Читаем Белая ночь полностью

-- Совершенный вздор! -- крикнул художник, который не садился с самого начала и все время презрительно покачивался на ногах. -- И довольно. Никакого наследства нет. Если хотите знать, мы пришли к вам совершенно случайно, с улицы, и находимся здесь только потому, что вы живете в пятом, а не в четвертом этаже. Да-с. Как вам понравится этот довод?.. Например, с точки зрения устава о наказаниях, налагаемых мировыми судьями?..

И хозяин, и гости уже стояли посреди комнаты, и Ключарев, не давая опомниться адвокату, кричал:

-- Послушайте вы, господин с великолепной бородой! Неужели вы думаете, что один человек может прийти к другому только тогда, когда ему нужно делить наследство, поправлять испорченный желудок или пломбировать зубы? Или -- когда ему пришлют по почте приглашение на чашку чаю, или -- когда он прочтет в календаре, что сегодня день Веры, Надежды, Любви и премудрой матери их Софии?.. Вот вы учились в университете, а потом лет двадцать сталкивались с людьми, видели их на высоте благополучия и на расстоянии одной минуты от петли, мирили и ссорили, утверждали в правах на чужие дома и капиталы и лишали их этих прав, являлись в разные квартиры, как добрый гений и описывали в этих квартирах последнюю сковороду и кочергу... И неужели, вторгаясь за те деньги, которые вам платили, в чужую жизнь, вы не подслушали и не подсмотрели иных интересов, кроме продаж, залогов, взысканий и дележей?.. Почему, когда к вам приходят люди, вы считаете своим долгом приглашать их к письменному столу и держите наготове карандаш?.. Сознаете ли вы весь ужас, мелочность и пустоту вашего существования?..

-- Что такое? По какому праву? Да вы с ума вошли! Как вы смеете! -- кричал на него в свою очередь адвокат, -- черт знает что! Попрошу замолчать и оставить меня в покое!

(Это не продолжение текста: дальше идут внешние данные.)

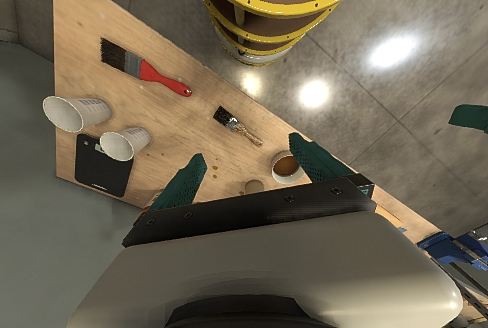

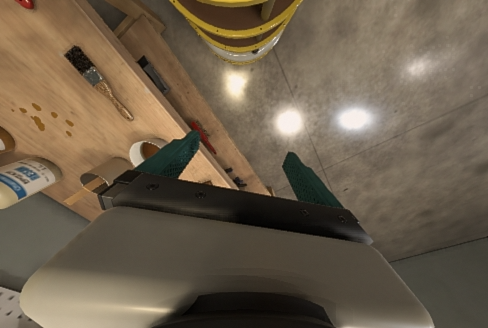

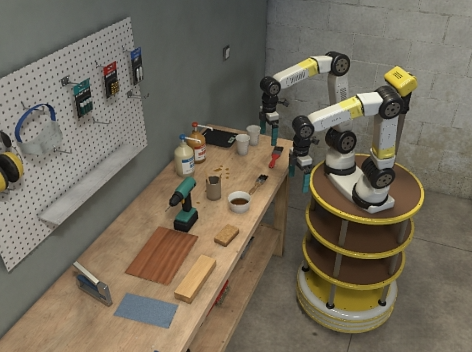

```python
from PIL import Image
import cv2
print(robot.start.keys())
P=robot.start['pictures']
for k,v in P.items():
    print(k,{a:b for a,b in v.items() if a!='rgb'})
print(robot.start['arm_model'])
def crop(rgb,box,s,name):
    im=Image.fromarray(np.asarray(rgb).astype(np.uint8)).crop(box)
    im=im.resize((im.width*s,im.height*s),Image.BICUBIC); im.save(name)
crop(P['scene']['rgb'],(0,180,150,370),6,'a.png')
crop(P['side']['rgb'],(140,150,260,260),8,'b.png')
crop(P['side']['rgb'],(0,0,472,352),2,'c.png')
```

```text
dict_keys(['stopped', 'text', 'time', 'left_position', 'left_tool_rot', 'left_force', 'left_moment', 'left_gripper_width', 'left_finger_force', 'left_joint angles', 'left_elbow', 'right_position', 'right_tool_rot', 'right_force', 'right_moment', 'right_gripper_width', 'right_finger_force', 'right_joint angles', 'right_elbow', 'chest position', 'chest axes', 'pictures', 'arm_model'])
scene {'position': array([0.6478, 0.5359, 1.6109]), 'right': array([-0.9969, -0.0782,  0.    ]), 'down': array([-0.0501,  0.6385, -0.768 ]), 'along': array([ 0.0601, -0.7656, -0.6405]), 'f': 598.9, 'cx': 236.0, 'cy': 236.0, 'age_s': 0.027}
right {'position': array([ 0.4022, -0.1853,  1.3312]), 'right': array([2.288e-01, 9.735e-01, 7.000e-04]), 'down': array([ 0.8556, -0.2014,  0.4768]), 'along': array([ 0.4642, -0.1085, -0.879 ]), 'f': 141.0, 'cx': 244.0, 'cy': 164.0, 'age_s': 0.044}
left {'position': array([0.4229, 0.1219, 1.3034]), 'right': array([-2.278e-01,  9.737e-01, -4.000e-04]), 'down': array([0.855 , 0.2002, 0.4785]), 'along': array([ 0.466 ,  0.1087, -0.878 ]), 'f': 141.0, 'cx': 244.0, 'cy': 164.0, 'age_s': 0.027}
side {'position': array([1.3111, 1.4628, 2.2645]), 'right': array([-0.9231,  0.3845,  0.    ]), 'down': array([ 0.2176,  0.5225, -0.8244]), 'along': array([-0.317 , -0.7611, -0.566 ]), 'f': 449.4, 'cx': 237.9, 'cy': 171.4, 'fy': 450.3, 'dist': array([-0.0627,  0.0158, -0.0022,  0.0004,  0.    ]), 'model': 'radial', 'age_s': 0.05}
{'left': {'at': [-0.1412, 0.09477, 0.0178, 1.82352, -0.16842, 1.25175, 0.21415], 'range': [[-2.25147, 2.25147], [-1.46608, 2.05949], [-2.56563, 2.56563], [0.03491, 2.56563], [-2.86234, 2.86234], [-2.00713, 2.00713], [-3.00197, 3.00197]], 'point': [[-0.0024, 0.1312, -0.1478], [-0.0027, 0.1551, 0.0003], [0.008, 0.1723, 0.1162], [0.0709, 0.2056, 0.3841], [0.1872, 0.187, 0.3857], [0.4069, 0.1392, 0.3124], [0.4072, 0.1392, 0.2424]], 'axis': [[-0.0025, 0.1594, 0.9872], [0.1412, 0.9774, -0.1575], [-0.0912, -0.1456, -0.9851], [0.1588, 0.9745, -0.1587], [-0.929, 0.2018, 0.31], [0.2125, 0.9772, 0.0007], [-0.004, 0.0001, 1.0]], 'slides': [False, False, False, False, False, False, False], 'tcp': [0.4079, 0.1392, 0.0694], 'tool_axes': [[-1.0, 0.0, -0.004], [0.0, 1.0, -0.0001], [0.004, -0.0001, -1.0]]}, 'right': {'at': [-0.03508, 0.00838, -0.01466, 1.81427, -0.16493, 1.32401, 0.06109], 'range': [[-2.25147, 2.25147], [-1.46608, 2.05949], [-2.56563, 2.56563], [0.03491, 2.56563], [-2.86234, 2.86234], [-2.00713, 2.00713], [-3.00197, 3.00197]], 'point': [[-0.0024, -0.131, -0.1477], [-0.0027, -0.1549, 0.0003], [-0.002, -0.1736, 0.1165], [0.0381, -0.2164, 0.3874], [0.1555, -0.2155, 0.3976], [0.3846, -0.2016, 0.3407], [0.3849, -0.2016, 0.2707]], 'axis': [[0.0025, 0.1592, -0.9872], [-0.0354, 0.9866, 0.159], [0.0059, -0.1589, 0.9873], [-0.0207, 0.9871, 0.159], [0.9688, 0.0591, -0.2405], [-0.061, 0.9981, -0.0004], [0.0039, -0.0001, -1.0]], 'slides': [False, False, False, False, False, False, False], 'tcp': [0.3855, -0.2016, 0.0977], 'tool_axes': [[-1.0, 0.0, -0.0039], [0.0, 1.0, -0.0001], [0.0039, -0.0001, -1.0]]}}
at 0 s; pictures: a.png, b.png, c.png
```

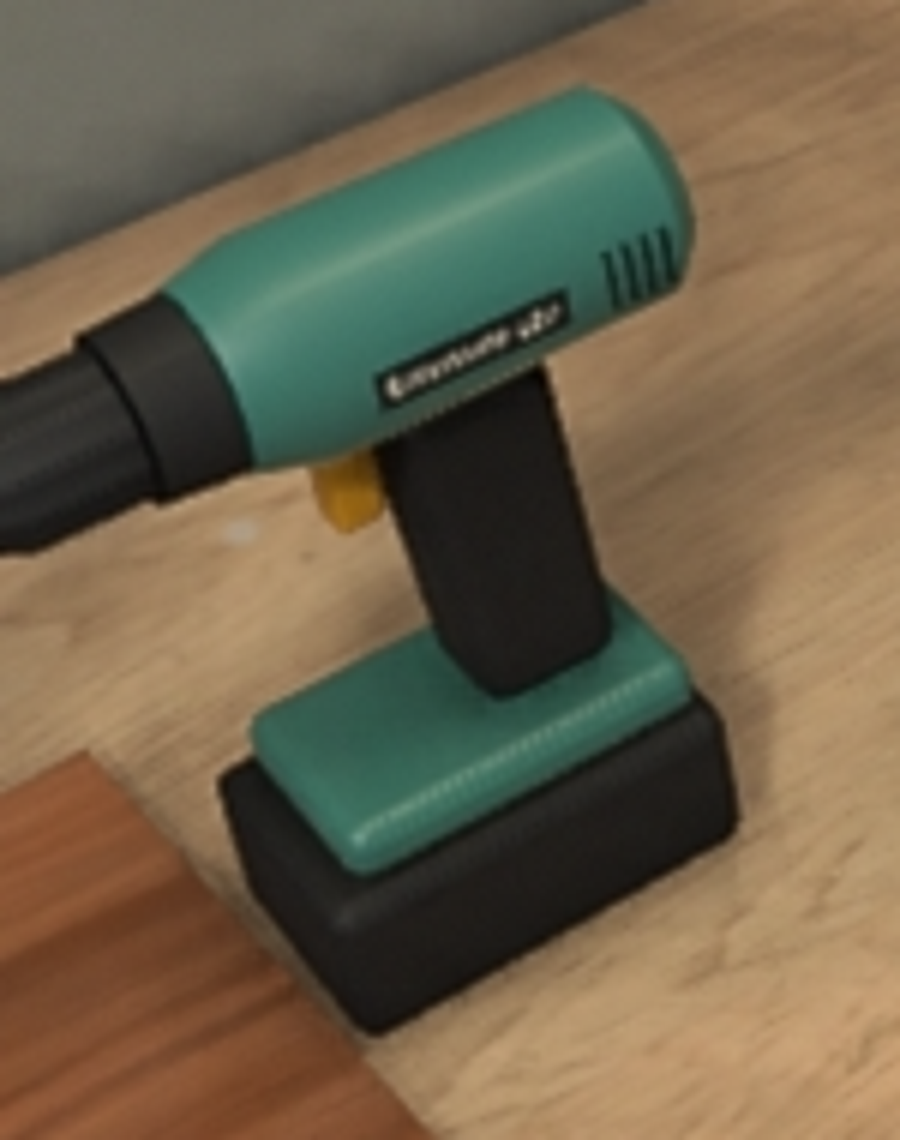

-- Ужас и пустота! -- в каком-то забвении твердил художник, -- пустота и безысходная проза, плюшевые портьеры и персидские ковры, собственные лошади и автомобили, горение бензина в автомобилях и никакого горения в душе. Любил в последний раз пятнадцать лет тому назад, плакал в последний раз на первом курсе университета, евангелие и библию перелистывал в последний раз в шестом классе гимназии, писателей и поэтов не знает даже по именам, о смерти думает, как о последней странице приходо-расходной книга, на природу смотрит с точки зрения ревматизма и демисезонного пальто!.. Что вы мне тычете в нос вашим "замолчать"!.. Если вам неприятно слушать, позовите швейцара и велите вытолкать нас вон... Что такое Константин да Константин! -- накинулся он вдруг на Гордеева, -- не желаю я успокаиваться, и к черту! Не нужно мне вашей воды. Кушайте ее на здоровье сами. Заберутся по уши в пошлость, и потом считают каждого, кто крикнет им: "опомнитесь, довольно!" сумасшедшим или больным. К черту-с!

У адвоката уже не было на лице никаких признаков гнева, и он стоял посреди кабинета со стаканом воды в руках, просительно глядел на Гордеева и точно ждал, когда художник кончит говорить. Из двери в зал, стараясь оставаться в тени и улыбаясь, смотрела красивая, молодая женщина, в пышном капоте с голыми до локтей руками, а в дверях прихожей испуганно суетилась горничная в чепце.

-- Извините пожалуйста, -- тихонько говорил Гордеев, -- мы сию минуту уйдем. Я служу в акцизном управлении. Моя фамилия Гордеев, а мой товарищ -- Ключарев, может быть, слышали, известный художник. Очень интеллигентный человек. Все это не больше, как недоразумение. Дома каменные. Уверяю вас.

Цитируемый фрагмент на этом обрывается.